Equity’s contracts prohibit discrimination. Equity is committed to diversity and encourages all its employers to engage in a policy of equal employment opportunity designed to promote a positive model of inclusion. As such, Equity encourages performers of all ethnicities, gender identities, and ages, as well as performers with disabilities, to attend every audition.

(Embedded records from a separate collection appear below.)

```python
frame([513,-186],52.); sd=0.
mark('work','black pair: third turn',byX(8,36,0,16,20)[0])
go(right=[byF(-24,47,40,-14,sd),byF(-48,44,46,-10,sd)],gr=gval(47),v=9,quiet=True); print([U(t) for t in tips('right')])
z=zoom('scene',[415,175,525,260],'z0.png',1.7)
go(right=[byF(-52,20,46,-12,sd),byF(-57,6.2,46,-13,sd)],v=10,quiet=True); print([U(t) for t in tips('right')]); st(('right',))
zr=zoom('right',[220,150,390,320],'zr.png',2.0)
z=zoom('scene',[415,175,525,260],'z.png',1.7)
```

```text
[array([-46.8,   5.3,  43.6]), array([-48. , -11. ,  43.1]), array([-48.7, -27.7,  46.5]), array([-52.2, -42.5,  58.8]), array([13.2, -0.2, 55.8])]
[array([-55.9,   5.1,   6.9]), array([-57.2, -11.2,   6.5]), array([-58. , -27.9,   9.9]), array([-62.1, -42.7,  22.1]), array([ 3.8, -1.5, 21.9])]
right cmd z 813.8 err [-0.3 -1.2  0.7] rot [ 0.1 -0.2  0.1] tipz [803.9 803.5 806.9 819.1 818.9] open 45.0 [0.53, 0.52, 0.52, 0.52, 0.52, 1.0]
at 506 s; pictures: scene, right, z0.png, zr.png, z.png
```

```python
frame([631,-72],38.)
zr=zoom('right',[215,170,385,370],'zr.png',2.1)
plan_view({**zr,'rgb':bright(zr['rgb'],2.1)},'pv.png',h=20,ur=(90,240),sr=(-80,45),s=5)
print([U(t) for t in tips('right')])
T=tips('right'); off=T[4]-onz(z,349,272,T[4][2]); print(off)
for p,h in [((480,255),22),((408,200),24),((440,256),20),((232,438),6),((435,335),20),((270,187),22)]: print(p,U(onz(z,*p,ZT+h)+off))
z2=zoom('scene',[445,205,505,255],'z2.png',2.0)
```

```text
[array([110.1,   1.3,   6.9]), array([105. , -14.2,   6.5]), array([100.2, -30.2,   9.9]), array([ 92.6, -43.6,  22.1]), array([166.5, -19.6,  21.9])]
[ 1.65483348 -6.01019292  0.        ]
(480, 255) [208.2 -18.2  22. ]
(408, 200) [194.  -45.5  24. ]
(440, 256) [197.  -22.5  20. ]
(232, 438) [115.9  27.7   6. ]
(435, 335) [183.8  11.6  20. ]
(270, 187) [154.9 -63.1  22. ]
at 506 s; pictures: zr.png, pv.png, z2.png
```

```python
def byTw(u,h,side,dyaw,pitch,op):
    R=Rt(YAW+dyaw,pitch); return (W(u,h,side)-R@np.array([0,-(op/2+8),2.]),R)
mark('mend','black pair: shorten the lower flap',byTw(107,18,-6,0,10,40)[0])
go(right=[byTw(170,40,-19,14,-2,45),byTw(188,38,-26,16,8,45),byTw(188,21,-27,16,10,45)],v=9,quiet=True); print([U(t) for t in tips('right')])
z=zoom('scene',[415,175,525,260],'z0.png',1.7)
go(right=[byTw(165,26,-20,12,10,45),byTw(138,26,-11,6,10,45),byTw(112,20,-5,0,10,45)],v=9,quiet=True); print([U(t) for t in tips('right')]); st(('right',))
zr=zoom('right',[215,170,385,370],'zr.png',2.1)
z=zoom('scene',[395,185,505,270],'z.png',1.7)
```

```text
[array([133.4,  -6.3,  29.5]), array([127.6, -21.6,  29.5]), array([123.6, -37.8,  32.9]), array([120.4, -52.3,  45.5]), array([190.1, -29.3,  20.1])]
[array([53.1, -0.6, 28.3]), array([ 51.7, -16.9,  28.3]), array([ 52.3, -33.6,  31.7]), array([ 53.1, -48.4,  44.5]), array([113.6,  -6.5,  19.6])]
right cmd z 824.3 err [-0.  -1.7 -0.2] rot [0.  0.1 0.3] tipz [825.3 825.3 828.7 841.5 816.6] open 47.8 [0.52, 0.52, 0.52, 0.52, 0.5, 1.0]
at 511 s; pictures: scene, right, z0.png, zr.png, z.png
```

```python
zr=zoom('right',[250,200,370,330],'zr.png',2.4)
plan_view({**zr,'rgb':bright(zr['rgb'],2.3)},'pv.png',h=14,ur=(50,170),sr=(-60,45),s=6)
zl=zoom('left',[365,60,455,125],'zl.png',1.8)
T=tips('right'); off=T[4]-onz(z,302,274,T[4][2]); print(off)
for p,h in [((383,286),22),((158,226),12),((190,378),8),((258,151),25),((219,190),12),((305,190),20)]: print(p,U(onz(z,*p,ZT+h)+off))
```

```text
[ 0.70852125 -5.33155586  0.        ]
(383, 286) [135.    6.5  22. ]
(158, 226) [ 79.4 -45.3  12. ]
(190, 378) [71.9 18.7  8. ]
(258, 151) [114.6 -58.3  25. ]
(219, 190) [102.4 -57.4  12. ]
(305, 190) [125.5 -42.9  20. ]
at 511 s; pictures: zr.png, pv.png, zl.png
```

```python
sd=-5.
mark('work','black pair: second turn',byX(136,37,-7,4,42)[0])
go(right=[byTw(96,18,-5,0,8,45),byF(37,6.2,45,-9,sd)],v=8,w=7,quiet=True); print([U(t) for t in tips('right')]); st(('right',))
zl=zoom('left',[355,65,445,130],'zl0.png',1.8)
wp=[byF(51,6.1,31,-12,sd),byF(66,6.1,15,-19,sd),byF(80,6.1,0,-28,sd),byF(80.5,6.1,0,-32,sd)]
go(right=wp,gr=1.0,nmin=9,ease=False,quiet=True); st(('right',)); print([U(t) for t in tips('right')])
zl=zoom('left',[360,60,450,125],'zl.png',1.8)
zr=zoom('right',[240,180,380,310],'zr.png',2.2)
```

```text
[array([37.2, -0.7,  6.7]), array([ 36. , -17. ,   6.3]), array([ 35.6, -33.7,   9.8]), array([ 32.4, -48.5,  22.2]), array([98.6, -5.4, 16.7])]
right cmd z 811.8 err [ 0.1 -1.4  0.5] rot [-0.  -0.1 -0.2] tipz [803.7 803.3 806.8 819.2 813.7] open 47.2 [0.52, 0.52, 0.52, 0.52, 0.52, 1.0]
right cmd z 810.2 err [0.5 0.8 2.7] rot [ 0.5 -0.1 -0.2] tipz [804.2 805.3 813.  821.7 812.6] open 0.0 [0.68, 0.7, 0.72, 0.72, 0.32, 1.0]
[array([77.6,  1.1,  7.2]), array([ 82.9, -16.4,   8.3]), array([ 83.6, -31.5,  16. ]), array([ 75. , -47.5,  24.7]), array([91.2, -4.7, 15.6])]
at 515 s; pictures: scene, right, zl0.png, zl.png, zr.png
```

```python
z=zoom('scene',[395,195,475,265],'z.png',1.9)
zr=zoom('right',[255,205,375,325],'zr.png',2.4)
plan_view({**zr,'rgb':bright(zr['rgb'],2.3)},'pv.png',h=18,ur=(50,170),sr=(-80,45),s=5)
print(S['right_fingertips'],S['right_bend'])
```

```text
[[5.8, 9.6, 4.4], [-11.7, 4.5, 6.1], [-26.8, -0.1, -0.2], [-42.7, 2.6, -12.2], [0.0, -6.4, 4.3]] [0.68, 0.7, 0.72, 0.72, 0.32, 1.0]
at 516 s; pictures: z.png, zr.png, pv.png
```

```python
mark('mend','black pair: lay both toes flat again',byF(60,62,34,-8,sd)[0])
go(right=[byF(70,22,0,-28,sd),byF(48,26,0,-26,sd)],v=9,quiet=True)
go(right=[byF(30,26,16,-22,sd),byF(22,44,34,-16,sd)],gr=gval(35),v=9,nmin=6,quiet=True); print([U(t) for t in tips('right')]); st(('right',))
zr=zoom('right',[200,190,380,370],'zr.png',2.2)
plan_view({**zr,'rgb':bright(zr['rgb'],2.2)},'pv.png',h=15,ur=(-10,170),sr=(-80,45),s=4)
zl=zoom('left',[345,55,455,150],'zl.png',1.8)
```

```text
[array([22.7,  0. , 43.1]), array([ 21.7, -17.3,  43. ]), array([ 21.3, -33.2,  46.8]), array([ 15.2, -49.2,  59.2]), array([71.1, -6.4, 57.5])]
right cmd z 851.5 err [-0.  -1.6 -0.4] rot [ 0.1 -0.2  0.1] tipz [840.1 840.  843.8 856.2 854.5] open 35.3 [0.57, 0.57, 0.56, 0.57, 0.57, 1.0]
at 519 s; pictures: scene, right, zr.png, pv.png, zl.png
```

Always bring your Equity Membership card to auditions.

BREAKDOWN

On a college campus a student and a teacher face off during her office hour. He has been behaving bizarrely in class and she is determined to discover the root of his anger and apparent unhappiness. He sits silently at the back of the classroom, exuding malevolence and intimidating both his fellow students and instructors. The writing assignments he turns in are violent, ugly and artless. His behavior is freaking everyone out. Is he disturbed or maybe dangerous? Or is he a frightened and lost young man asking for help?

SEEKING:

GINA:
Korean-American. 30 - 40. A creative writing professor who, like many of her colleagues, is teaching as a means to create space for her own creativity. But even as she teaches others she struggles with enormous ambivalence towards her writing which is born of an excruciatingly slow and painful process. She recognizes much of herself in Dennis and she tries to persuade him to open up despite his hostility and resistance. Unlike her colleagues she refuses to give up on him although their encounters are unsettling and possibly even dangerous. She is empathic, open and emotionally available but in the end, through Dennis’ silence which she talks to fill, she learns more about herself than she ever learns about him.

DENNIS:
Korean-American. 20’s. A college freshman. A vulnerable, awkward young man who has discovered the enormous and unsettling power of silence. He is perhaps unaware of how imposing and, ultimately threatening his behavior is to those he encounters. An outsider and oddball, painfully ignored by his contemporaries. He is plagued by the teenage trifecta of bad skin, shyness and insecurity. He hides behind a baseball cap and sun glasses and channels his anger into writing violent, deeply disturbing diatribes. When he finally does speak to Gina he is surprisingly empathic. This is a role for an actor who has great physical command and who can reveal character through physicality as much as through language.

DAVID:
Caucasian. 30’s. He teaches writing for stage and screen. He’s a bit of a hipster. The kind of professor that the kids love and want to hang out with. He’s just biding his time in academia until his own screenwriting career takes off. He prides himself on the relaxed vibe in his classroom and is angry that this kid messes with it. He’s not so interested in why Dennis behaves the way he does and flunks him because of the poor quality of his writing. He’s not without compassion he just believes in facing the issue head on. What he sees is a kid that’s trouble not a troubled kid.

GENEVIEVE:
Her race should be different and distinct from the three roles listed above. Early 30’s. Teaches poetry. She is the first to encounter Dennis in her Intro to Poetry class. She finds his behavior immediately troubling. Although she is scared for herself and for her students she is compassionate and immediately strategizes about ways of getting past the terrifying wall he has erected around himself. The effort is exhausting and she’s ultimately unable to get through to him. She is left feeling angry, frustrated and completely uncertain how to proceed but much relieved that she can now hand the problem on to Gina.


Equity’s contracts prohibit discrimination. Equity is committed to diversity and encourages all its employers to engage in a policy of equal employment opportunity designed to promote a positive model of inclusion. As such, Equity encourages performers of all ethnicities, gender identities, and ages, as well as performers with disabilities, to audition.